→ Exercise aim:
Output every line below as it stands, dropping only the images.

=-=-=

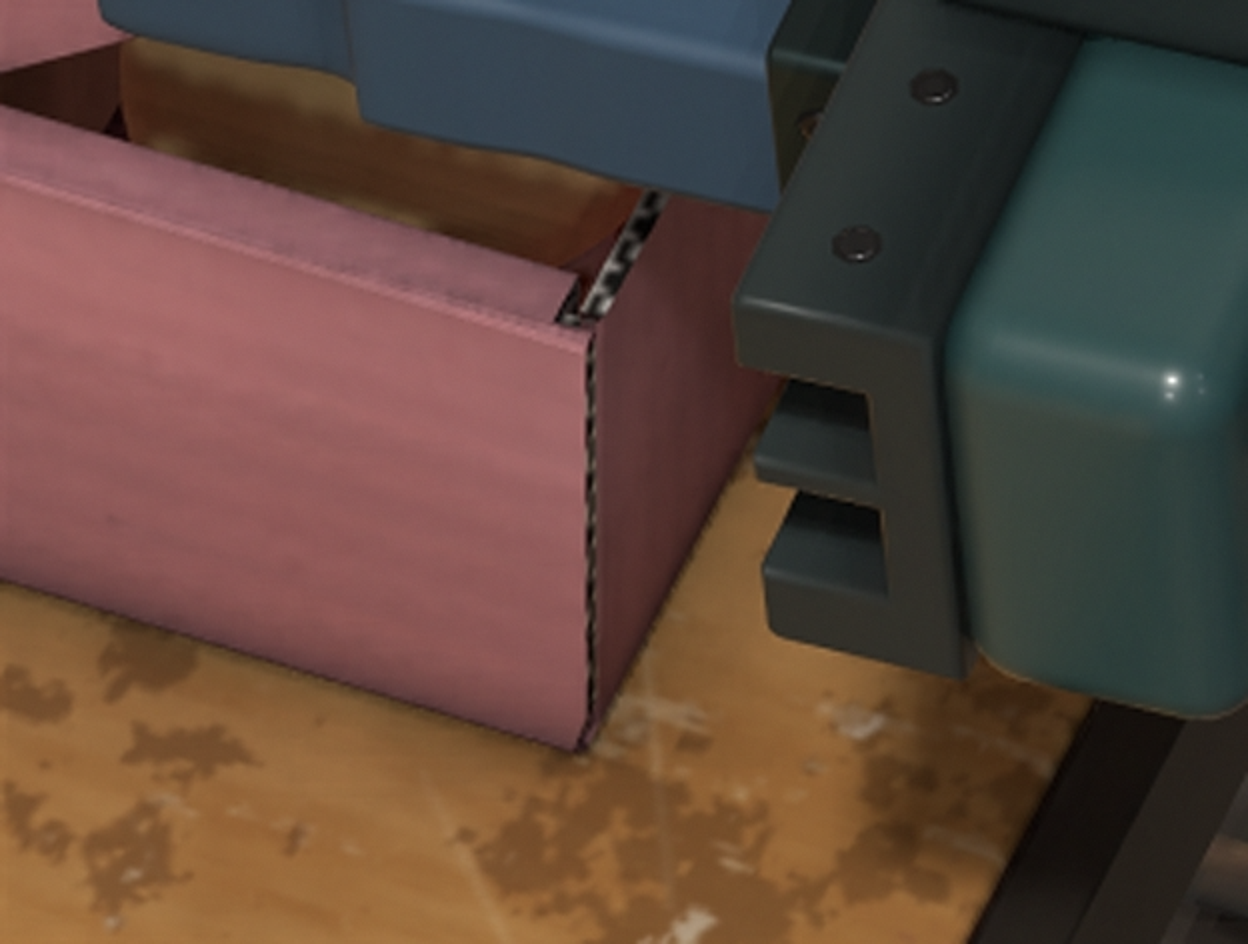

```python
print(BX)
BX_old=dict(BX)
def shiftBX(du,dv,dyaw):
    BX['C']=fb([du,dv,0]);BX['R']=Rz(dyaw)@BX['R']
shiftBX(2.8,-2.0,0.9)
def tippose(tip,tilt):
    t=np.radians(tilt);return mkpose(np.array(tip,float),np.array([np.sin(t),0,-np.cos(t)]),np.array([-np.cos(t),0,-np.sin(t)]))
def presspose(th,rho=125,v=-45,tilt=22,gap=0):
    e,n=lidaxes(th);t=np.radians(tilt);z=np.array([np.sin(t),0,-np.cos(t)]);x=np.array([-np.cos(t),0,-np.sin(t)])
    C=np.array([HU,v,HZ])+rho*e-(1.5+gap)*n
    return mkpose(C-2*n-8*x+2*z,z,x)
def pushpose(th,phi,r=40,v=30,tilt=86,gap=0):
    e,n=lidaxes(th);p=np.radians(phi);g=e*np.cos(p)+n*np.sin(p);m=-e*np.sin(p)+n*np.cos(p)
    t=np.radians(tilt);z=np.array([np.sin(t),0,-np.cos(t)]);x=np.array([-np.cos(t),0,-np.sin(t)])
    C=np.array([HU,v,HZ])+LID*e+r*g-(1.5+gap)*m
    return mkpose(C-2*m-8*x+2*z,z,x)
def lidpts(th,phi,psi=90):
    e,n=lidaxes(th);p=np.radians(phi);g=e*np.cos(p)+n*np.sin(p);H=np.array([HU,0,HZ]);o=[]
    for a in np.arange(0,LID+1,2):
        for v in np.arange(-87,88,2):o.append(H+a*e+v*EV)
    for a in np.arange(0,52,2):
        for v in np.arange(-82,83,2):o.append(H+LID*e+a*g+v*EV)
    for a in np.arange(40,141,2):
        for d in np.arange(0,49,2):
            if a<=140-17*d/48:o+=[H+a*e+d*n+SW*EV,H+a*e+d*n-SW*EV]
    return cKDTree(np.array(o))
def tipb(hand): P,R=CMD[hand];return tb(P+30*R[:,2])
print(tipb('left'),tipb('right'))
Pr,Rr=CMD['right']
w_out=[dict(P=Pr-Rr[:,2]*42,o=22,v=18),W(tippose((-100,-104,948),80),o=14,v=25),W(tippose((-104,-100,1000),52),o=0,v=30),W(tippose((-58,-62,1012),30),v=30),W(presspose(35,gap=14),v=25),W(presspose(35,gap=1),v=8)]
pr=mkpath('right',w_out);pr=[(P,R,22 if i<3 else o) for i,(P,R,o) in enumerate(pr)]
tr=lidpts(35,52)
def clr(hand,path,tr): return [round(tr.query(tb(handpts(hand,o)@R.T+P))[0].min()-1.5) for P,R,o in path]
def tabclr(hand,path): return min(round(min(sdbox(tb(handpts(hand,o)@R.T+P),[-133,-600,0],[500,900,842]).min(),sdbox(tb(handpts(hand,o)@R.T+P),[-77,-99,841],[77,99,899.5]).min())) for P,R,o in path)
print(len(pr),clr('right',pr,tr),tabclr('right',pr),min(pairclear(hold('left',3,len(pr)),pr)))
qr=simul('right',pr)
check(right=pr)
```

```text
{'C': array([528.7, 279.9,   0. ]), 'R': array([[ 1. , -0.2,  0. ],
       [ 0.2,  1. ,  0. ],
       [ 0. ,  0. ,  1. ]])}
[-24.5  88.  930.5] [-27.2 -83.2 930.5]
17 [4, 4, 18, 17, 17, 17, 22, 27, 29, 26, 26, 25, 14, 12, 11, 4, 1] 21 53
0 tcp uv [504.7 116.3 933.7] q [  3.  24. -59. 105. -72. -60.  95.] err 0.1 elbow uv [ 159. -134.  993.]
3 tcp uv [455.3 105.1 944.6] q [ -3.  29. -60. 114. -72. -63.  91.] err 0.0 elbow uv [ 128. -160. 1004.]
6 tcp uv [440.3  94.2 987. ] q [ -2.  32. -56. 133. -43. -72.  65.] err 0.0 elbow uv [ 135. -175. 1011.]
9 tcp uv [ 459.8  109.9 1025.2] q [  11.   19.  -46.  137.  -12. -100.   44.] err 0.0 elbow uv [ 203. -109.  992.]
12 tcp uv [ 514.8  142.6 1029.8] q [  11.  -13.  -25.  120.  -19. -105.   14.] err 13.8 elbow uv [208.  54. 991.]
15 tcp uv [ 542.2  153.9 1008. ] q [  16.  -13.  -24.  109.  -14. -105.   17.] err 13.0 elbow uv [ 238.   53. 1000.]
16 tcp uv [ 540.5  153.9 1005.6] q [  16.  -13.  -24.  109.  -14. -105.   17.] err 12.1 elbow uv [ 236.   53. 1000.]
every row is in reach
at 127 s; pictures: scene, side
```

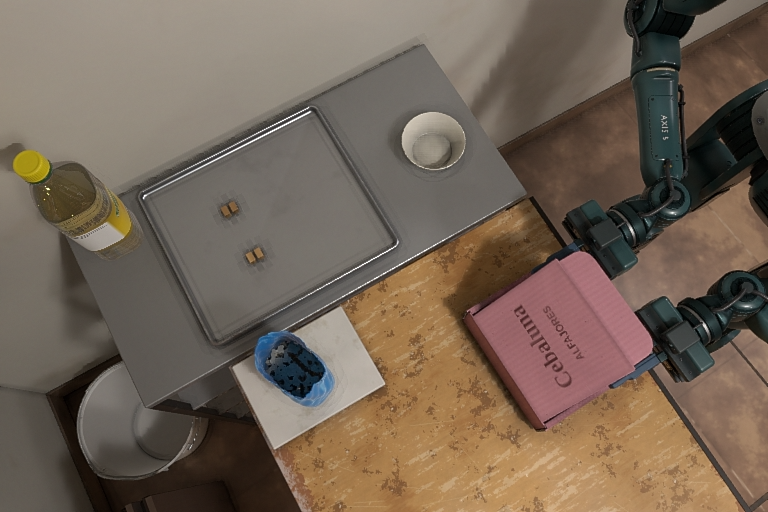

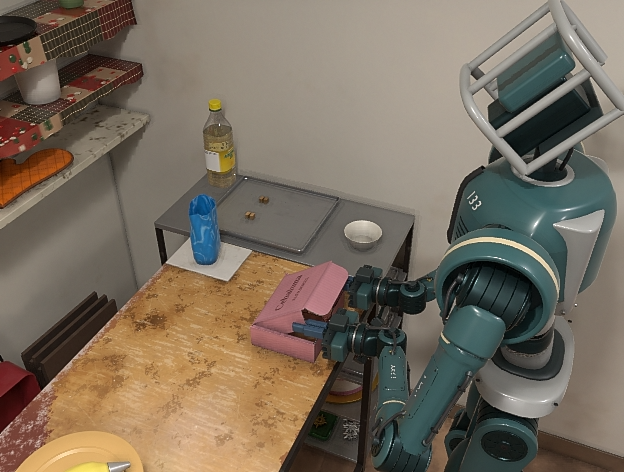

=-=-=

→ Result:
```python
print(BX)
BX_old=dict(BX)
def shiftBX(du,dv,dyaw):
    BX['C']=fb([du,dv,0]);BX['R']=Rz(dyaw)@BX['R']
shiftBX(2.8,-2.0,0.9)
def tippose(tip,tilt):
    t=np.radians(tilt);return mkpose(np.array(tip,float),np.array([np.sin(t),0,-np.cos(t)]),np.array([-np.cos(t),0,-np.sin(t)]))
def presspose(th,rho=125,v=-45,tilt=22,gap=0):
    e,n=lidaxes(th);t=np.radians(tilt);z=np.array([np.sin(t),0,-np.cos(t)]);x=np.array([-np.cos(t),0,-np.sin(t)])
    C=np.array([HU,v,HZ])+rho*e-(1.5+gap)*n
    return mkpose(C-2*n-8*x+2*z,z,x)
def pushpose(th,phi,r=40,v=30,tilt=86,gap=0):
    e,n=lidaxes(th);p=np.radians(phi);g=e*np.cos(p)+n*np.sin(p);m=-e*np.sin(p)+n*np.cos(p)
    t=np.radians(tilt);z=np.array([np.sin(t),0,-np.cos(t)]);x=np.array([-np.cos(t),0,-np.sin(t)])
    C=np.array([HU,v,HZ])+LID*e+r*g-(1.5+gap)*m
    return mkpose(C-2*m-8*x+2*z,z,x)
def lidpts(th,phi,psi=90):
    e,n=lidaxes(th);p=np.radians(phi);g=e*np.cos(p)+n*np.sin(p);H=np.array([HU,0,HZ]);o=[]
    for a in np.arange(0,LID+1,2):
        for v in np.arange(-87,88,2):o.append(H+a*e+v*EV)
    for a in np.arange(0,52,2):
        for v in np.arange(-82,83,2):o.append(H+LID*e+a*g+v*EV)
    for a in np.arange(40,141,2):
        for d in np.arange(0,49,2):
            if a<=140-17*d/48:o+=[H+a*e+d*n+SW*EV,H+a*e+d*n-SW*EV]
    return cKDTree(np.array(o))
def tipb(hand): P,R=CMD[hand];return tb(P+30*R[:,2])
print(tipb('left'),tipb('right'))
Pr,Rr=CMD['right']
w_out=[dict(P=Pr-Rr[:,2]*42,o=22,v=18),W(tippose((-100,-104,948),80),o=14,v=25),W(tippose((-104,-100,1000),52),o=0,v=30),W(tippose((-58,-62,1012),30),v=30),W(presspose(35,gap=14),v=25),W(presspose(35,gap=1),v=8)]
pr=mkpath('right',w_out);pr=[(P,R,22 if i<3 else o) for i,(P,R,o) in enumerate(pr)]
tr=lidpts(35,52)
def clr(hand,path,tr): return [round(tr.query(tb(handpts(hand,o)@R.T+P))[0].min()-1.5) for P,R,o in path]
def tabclr(hand,path): return min(round(min(sdbox(tb(handpts(hand,o)@R.T+P),[-133,-600,0],[500,900,842]).min(),sdbox(tb(handpts(hand,o)@R.T+P),[-77,-99,841],[77,99,899.5]).min())) for P,R,o in path)
print(len(pr),clr('right',pr,tr),tabclr('right',pr),min(pairclear(hold('left',3,len(pr)),pr)))
qr=simul('right',pr)
check(right=pr)
```

```text
{'C': array([528.7, 279.9,   0. ]), 'R': array([[ 1. , -0.2,  0. ],
       [ 0.2,  1. ,  0. ],
       [ 0. ,  0. ,  1. ]])}
[-24.5  88.  930.5] [-27.2 -83.2 930.5]
17 [4, 4, 18, 17, 17, 17, 22, 27, 29, 26, 26, 25, 14, 12, 11, 4, 1] 21 53
0 tcp uv [504.7 116.3 933.7] q [  3.  24. -59. 105. -72. -60.  95.] err 0.1 elbow uv [ 159. -134.  993.]
3 tcp uv [455.3 105.1 944.6] q [ -3.  29. -60. 114. -72. -63.  91.] err 0.0 elbow uv [ 128. -160. 1004.]
6 tcp uv [440.3  94.2 987. ] q [ -2.  32. -56. 133. -43. -72.  65.] err 0.0 elbow uv [ 135. -175. 1011.]
9 tcp uv [ 459.8  109.9 1025.2] q [  11.   19.  -46.  137.  -12. -100.   44.] err 0.0 elbow uv [ 203. -109.  992.]
12 tcp uv [ 514.8  142.6 1029.8] q [  11.  -13.  -25.  120.  -19. -105.   14.] err 13.8 elbow uv [208.  54. 991.]
15 tcp uv [ 542.2  153.9 1008. ] q [  16.  -13.  -24.  109.  -14. -105.   17.] err 13.0 elbow uv [ 238.   53. 1000.]
16 tcp uv [ 540.5  153.9 1005.6] q [  16.  -13.  -24.  109.  -14. -105.   17.] err 12.1 elbow uv [ 236.   53. 1000.]
every row is in reach
at 127 s; pictures: scene, side
```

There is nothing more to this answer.